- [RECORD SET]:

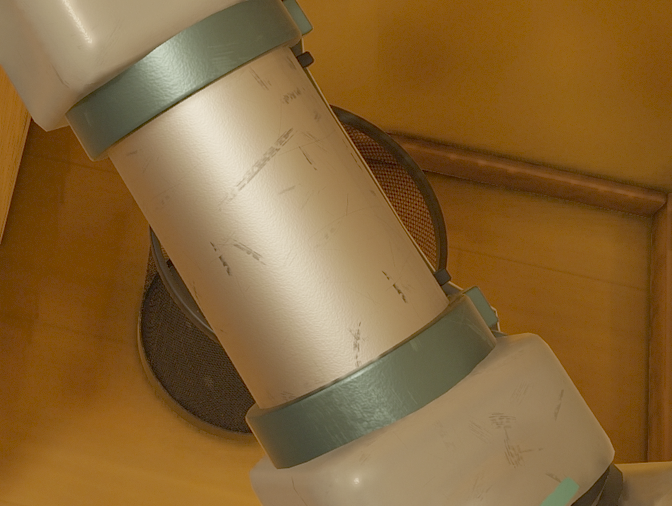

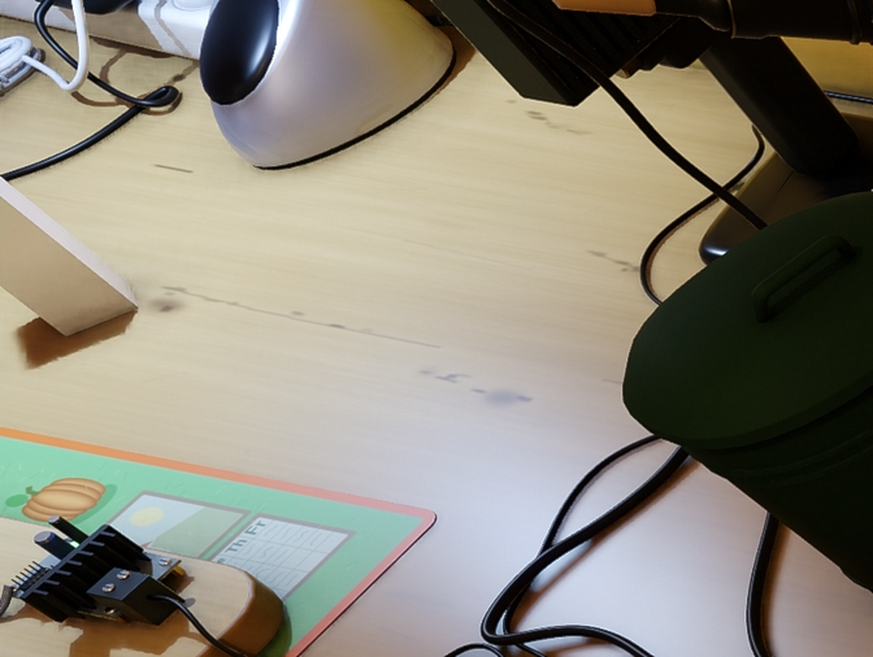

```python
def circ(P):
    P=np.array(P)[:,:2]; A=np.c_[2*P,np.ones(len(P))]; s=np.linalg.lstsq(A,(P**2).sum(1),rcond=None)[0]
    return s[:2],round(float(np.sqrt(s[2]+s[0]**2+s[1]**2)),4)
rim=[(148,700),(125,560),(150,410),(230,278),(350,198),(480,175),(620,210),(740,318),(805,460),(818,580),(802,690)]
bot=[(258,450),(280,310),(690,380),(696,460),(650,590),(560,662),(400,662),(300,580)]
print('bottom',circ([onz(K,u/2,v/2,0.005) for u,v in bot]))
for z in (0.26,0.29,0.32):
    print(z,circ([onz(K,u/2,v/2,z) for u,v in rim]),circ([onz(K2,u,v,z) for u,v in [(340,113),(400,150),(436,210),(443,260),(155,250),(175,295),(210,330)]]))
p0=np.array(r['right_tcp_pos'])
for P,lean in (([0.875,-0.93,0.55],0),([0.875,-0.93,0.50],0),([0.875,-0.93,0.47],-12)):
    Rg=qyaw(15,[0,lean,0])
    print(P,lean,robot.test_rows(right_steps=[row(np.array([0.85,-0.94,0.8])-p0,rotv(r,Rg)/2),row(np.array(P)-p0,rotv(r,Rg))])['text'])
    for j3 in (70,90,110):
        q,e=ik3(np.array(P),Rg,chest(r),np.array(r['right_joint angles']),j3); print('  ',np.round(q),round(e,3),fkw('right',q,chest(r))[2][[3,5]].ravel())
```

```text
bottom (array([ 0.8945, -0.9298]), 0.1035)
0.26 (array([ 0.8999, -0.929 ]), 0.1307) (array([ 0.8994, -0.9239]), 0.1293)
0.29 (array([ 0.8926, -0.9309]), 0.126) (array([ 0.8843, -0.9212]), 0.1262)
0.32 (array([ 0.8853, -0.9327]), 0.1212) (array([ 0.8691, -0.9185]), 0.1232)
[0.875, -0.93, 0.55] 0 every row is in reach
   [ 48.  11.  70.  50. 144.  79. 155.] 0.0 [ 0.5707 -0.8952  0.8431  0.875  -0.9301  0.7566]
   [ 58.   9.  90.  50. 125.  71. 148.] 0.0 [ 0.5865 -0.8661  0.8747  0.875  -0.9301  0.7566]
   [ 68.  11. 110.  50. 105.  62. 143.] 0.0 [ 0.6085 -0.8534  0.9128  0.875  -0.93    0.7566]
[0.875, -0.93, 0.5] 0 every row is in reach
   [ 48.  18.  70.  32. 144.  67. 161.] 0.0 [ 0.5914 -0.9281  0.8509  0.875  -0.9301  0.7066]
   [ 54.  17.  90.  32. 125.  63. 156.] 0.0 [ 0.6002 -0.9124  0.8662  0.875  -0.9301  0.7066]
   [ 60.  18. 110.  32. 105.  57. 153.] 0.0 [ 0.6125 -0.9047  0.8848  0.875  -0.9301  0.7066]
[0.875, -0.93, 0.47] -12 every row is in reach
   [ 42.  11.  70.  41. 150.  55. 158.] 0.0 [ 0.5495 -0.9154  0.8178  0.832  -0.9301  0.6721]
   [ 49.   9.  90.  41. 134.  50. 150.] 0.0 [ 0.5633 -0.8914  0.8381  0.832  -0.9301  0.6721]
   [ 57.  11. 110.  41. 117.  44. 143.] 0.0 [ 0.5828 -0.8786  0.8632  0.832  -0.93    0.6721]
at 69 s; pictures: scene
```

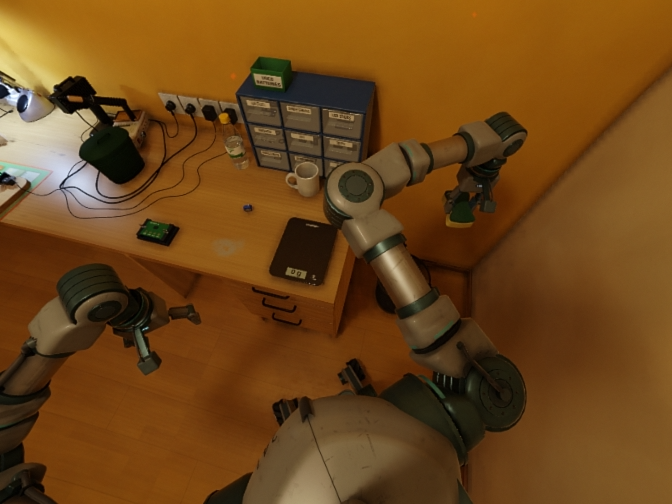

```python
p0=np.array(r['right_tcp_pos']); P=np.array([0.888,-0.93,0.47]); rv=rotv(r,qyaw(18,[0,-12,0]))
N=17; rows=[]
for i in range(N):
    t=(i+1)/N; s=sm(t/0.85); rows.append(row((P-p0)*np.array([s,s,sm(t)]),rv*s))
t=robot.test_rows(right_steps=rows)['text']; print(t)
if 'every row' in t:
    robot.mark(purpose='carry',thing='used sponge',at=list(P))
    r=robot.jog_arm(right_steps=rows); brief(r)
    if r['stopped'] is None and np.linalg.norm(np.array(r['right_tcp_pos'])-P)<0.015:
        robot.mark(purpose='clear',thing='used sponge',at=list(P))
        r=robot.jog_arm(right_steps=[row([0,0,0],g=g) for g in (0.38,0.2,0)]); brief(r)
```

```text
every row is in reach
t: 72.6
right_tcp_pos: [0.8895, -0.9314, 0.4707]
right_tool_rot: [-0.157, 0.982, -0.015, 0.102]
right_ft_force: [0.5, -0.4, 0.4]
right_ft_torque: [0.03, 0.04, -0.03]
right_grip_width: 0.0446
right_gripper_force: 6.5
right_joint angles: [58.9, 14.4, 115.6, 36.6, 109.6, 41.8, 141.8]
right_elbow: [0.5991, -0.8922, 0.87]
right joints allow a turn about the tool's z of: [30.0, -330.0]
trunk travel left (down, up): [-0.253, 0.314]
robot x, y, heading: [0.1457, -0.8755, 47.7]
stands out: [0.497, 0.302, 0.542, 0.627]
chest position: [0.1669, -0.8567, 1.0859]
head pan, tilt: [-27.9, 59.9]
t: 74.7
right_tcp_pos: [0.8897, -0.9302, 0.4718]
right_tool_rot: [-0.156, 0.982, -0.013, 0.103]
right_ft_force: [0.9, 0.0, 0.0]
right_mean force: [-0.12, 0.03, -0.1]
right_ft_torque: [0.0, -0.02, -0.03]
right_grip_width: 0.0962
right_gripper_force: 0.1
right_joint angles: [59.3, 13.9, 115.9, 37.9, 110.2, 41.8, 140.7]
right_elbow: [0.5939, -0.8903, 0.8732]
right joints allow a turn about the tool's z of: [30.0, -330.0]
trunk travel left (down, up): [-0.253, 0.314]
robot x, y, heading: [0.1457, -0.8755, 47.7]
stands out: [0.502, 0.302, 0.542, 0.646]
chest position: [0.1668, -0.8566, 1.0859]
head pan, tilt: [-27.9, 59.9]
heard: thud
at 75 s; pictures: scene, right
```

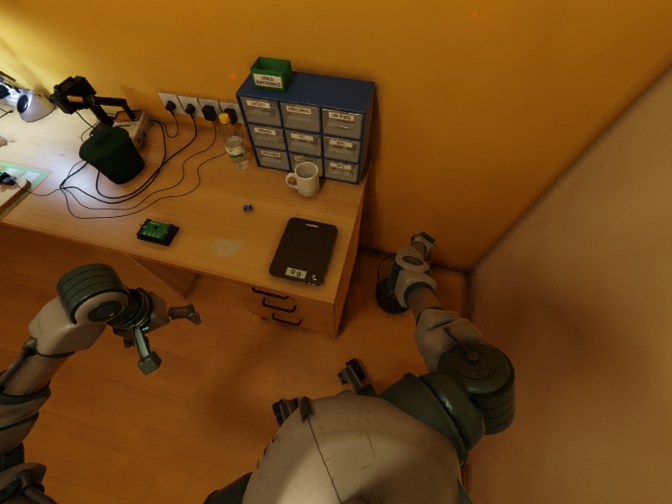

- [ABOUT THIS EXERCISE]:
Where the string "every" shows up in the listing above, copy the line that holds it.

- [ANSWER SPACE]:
[0.875, -0.93, 0.55] 0 every row is in reach
[0.875, -0.93, 0.5] 0 every row is in reach
[0.875, -0.93, 0.47] -12 every row is in reach
if 'every row' in t:
every row is in reach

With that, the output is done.